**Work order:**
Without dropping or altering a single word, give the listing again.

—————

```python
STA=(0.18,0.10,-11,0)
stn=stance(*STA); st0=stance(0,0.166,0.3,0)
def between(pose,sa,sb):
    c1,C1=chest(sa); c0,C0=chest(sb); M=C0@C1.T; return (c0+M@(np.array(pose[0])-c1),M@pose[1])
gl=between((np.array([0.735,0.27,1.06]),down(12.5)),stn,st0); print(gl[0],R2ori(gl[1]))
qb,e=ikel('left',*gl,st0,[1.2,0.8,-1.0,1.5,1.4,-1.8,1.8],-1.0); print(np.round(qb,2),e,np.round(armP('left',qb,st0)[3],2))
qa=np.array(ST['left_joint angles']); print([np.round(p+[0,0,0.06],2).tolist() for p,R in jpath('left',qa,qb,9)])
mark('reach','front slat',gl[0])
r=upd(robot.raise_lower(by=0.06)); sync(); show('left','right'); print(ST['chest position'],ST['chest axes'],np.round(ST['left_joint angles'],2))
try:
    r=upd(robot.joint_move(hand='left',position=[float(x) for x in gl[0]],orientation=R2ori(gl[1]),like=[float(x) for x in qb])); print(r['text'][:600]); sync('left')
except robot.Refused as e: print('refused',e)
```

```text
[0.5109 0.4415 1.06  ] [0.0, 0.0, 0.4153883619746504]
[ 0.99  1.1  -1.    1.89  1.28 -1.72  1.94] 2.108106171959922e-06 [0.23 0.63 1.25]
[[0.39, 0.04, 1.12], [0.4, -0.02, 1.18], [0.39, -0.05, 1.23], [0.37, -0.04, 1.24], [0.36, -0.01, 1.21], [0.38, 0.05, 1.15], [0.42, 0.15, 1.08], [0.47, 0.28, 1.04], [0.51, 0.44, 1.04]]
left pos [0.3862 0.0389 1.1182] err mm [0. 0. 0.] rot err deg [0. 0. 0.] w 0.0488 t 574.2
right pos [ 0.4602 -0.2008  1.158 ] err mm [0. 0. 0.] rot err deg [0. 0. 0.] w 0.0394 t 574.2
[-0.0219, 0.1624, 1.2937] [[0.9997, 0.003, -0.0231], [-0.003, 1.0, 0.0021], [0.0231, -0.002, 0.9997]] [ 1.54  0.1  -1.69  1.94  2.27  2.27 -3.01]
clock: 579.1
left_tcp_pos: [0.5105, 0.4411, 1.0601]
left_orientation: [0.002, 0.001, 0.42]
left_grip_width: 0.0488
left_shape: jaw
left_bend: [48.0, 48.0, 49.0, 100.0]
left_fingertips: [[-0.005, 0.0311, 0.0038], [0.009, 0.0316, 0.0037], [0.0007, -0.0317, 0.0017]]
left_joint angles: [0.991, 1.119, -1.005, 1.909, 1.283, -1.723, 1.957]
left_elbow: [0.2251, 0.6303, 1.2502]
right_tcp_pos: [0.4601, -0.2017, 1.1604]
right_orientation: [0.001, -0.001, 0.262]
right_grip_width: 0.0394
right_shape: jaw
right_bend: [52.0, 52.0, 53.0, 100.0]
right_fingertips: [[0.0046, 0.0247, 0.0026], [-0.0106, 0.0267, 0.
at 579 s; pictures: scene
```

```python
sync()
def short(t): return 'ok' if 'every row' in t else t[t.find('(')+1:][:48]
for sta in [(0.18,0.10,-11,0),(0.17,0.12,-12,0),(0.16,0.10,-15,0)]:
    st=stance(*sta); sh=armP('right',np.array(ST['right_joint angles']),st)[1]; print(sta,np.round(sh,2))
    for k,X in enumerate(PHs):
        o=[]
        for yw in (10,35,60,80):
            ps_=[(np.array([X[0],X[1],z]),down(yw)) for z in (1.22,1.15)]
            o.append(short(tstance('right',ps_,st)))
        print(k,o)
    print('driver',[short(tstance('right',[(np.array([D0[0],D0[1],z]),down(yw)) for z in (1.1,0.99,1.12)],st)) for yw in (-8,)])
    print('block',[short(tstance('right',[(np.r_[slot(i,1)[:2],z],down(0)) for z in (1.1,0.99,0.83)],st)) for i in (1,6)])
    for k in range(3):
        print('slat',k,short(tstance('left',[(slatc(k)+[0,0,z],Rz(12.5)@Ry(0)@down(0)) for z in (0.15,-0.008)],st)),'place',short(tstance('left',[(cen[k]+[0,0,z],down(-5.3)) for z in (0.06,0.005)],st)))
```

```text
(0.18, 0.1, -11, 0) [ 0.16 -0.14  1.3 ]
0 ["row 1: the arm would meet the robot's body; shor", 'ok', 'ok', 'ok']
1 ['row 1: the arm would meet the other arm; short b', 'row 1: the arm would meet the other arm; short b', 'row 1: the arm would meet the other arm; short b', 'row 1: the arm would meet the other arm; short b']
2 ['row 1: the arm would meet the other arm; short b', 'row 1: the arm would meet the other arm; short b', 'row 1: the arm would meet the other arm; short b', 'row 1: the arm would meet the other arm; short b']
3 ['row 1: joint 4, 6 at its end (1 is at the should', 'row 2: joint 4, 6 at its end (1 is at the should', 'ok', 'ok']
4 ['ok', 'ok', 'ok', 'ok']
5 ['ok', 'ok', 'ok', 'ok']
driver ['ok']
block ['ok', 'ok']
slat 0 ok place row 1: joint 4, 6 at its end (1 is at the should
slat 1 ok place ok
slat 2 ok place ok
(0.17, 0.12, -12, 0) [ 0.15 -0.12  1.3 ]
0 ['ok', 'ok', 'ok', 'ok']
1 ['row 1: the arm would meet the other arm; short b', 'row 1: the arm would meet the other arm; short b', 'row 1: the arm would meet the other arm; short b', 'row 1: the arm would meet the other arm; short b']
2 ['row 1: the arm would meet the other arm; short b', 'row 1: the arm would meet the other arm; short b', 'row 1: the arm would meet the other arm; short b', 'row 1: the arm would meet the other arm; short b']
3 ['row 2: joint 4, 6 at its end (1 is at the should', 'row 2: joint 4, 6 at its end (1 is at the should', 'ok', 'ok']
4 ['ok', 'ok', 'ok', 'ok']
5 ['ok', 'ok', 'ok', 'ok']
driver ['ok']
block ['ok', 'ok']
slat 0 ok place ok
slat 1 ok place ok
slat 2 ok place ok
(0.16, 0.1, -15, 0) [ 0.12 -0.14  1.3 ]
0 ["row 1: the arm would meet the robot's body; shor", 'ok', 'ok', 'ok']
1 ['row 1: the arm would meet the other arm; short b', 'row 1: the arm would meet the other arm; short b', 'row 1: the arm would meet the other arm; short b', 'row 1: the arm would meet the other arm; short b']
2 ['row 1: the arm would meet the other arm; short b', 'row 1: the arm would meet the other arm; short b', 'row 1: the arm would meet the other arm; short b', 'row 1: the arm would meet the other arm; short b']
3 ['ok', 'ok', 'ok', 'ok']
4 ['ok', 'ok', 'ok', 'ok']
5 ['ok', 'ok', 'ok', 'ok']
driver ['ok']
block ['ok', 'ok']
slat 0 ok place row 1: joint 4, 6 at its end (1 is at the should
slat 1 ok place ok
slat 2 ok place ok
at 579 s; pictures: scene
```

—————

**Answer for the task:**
```python
STA=(0.18,0.10,-11,0)
stn=stance(*STA); st0=stance(0,0.166,0.3,0)
def between(pose,sa,sb):
    c1,C1=chest(sa); c0,C0=chest(sb); M=C0@C1.T; return (c0+M@(np.array(pose[0])-c1),M@pose[1])
gl=between((np.array([0.735,0.27,1.06]),down(12.5)),stn,st0); print(gl[0],R2ori(gl[1]))
qb,e=ikel('left',*gl,st0,[1.2,0.8,-1.0,1.5,1.4,-1.8,1.8],-1.0); print(np.round(qb,2),e,np.round(armP('left',qb,st0)[3],2))
qa=np.array(ST['left_joint angles']); print([np.round(p+[0,0,0.06],2).tolist() for p,R in jpath('left',qa,qb,9)])
mark('reach','front slat',gl[0])
r=upd(robot.raise_lower(by=0.06)); sync(); show('left','right'); print(ST['chest position'],ST['chest axes'],np.round(ST['left_joint angles'],2))
try:
    r=upd(robot.joint_move(hand='left',position=[float(x) for x in gl[0]],orientation=R2ori(gl[1]),like=[float(x) for x in qb])); print(r['text'][:600]); sync('left')
except robot.Refused as e: print('refused',e)
```

```text
[0.5109 0.4415 1.06  ] [0.0, 0.0, 0.4153883619746504]
[ 0.99  1.1  -1.    1.89  1.28 -1.72  1.94] 2.108106171959922e-06 [0.23 0.63 1.25]
[[0.39, 0.04, 1.12], [0.4, -0.02, 1.18], [0.39, -0.05, 1.23], [0.37, -0.04, 1.24], [0.36, -0.01, 1.21], [0.38, 0.05, 1.15], [0.42, 0.15, 1.08], [0.47, 0.28, 1.04], [0.51, 0.44, 1.04]]
left pos [0.3862 0.0389 1.1182] err mm [0. 0. 0.] rot err deg [0. 0. 0.] w 0.0488 t 574.2
right pos [ 0.4602 -0.2008  1.158 ] err mm [0. 0. 0.] rot err deg [0. 0. 0.] w 0.0394 t 574.2
[-0.0219, 0.1624, 1.2937] [[0.9997, 0.003, -0.0231], [-0.003, 1.0, 0.0021], [0.0231, -0.002, 0.9997]] [ 1.54  0.1  -1.69  1.94  2.27  2.27 -3.01]
clock: 579.1
left_tcp_pos: [0.5105, 0.4411, 1.0601]
left_orientation: [0.002, 0.001, 0.42]
left_grip_width: 0.0488
left_shape: jaw
left_bend: [48.0, 48.0, 49.0, 100.0]
left_fingertips: [[-0.005, 0.0311, 0.0038], [0.009, 0.0316, 0.0037], [0.0007, -0.0317, 0.0017]]
left_joint angles: [0.991, 1.119, -1.005, 1.909, 1.283, -1.723, 1.957]
left_elbow: [0.2251, 0.6303, 1.2502]
right_tcp_pos: [0.4601, -0.2017, 1.1604]
right_orientation: [0.001, -0.001, 0.262]
right_grip_width: 0.0394
right_shape: jaw
right_bend: [52.0, 52.0, 53.0, 100.0]
right_fingertips: [[0.0046, 0.0247, 0.0026], [-0.0106, 0.0267, 0.
at 579 s; pictures: scene
```

```python
sync()
def short(t): return 'ok' if 'every row' in t else t[t.find('(')+1:][:48]
for sta in [(0.18,0.10,-11,0),(0.17,0.12,-12,0),(0.16,0.10,-15,0)]:
    st=stance(*sta); sh=armP('right',np.array(ST['right_joint angles']),st)[1]; print(sta,np.round(sh,2))
    for k,X in enumerate(PHs):
        o=[]
        for yw in (10,35,60,80):
            ps_=[(np.array([X[0],X[1],z]),down(yw)) for z in (1.22,1.15)]
            o.append(short(tstance('right',ps_,st)))
        print(k,o)
    print('driver',[short(tstance('right',[(np.array([D0[0],D0[1],z]),down(yw)) for z in (1.1,0.99,1.12)],st)) for yw in (-8,)])
    print('block',[short(tstance('right',[(np.r_[slot(i,1)[:2],z],down(0)) for z in (1.1,0.99,0.83)],st)) for i in (1,6)])
    for k in range(3):
        print('slat',k,short(tstance('left',[(slatc(k)+[0,0,z],Rz(12.5)@Ry(0)@down(0)) for z in (0.15,-0.008)],st)),'place',short(tstance('left',[(cen[k]+[0,0,z],down(-5.3)) for z in (0.06,0.005)],st)))
```

```text
(0.18, 0.1, -11, 0) [ 0.16 -0.14  1.3 ]
0 ["row 1: the arm would meet the robot's body; shor", 'ok', 'ok', 'ok']
1 ['row 1: the arm would meet the other arm; short b', 'row 1: the arm would meet the other arm; short b', 'row 1: the arm would meet the other arm; short b', 'row 1: the arm would meet the other arm; short b']
2 ['row 1: the arm would meet the other arm; short b', 'row 1: the arm would meet the other arm; short b', 'row 1: the arm would meet the other arm; short b', 'row 1: the arm would meet the other arm; short b']
3 ['row 1: joint 4, 6 at its end (1 is at the should', 'row 2: joint 4, 6 at its end (1 is at the should', 'ok', 'ok']
4 ['ok', 'ok', 'ok', 'ok']
5 ['ok', 'ok', 'ok', 'ok']
driver ['ok']
block ['ok', 'ok']
slat 0 ok place row 1: joint 4, 6 at its end (1 is at the should
slat 1 ok place ok
slat 2 ok place ok
(0.17, 0.12, -12, 0) [ 0.15 -0.12  1.3 ]
0 ['ok', 'ok', 'ok', 'ok']
1 ['row 1: the arm would meet the other arm; short b', 'row 1: the arm would meet the other arm; short b', 'row 1: the arm would meet the other arm; short b', 'row 1: the arm would meet the other arm; short b']
2 ['row 1: the arm would meet the other arm; short b', 'row 1: the arm would meet the other arm; short b', 'row 1: the arm would meet the other arm; short b', 'row 1: the arm would meet the other arm; short b']
3 ['row 2: joint 4, 6 at its end (1 is at the should', 'row 2: joint 4, 6 at its end (1 is at the should', 'ok', 'ok']
4 ['ok', 'ok', 'ok', 'ok']
5 ['ok', 'ok', 'ok', 'ok']
driver ['ok']
block ['ok', 'ok']
slat 0 ok place ok
slat 1 ok place ok
slat 2 ok place ok
(0.16, 0.1, -15, 0) [ 0.12 -0.14  1.3 ]
0 ["row 1: the arm would meet the robot's body; shor", 'ok', 'ok', 'ok']
1 ['row 1: the arm would meet the other arm; short b', 'row 1: the arm would meet the other arm; short b', 'row 1: the arm would meet the other arm; short b', 'row 1: the arm would meet the other arm; short b']
2 ['row 1: the arm would meet the other arm; short b', 'row 1: the arm would meet the other arm; short b', 'row 1: the arm would meet the other arm; short b', 'row 1: the arm would meet the other arm; short b']
3 ['ok', 'ok', 'ok', 'ok']
4 ['ok', 'ok', 'ok', 'ok']
5 ['ok', 'ok', 'ok', 'ok']
driver ['ok']
block ['ok', 'ok']
slat 0 ok place row 1: joint 4, 6 at its end (1 is at the should
slat 1 ok place ok
slat 2 ok place ok
at 579 s; pictures: scene
```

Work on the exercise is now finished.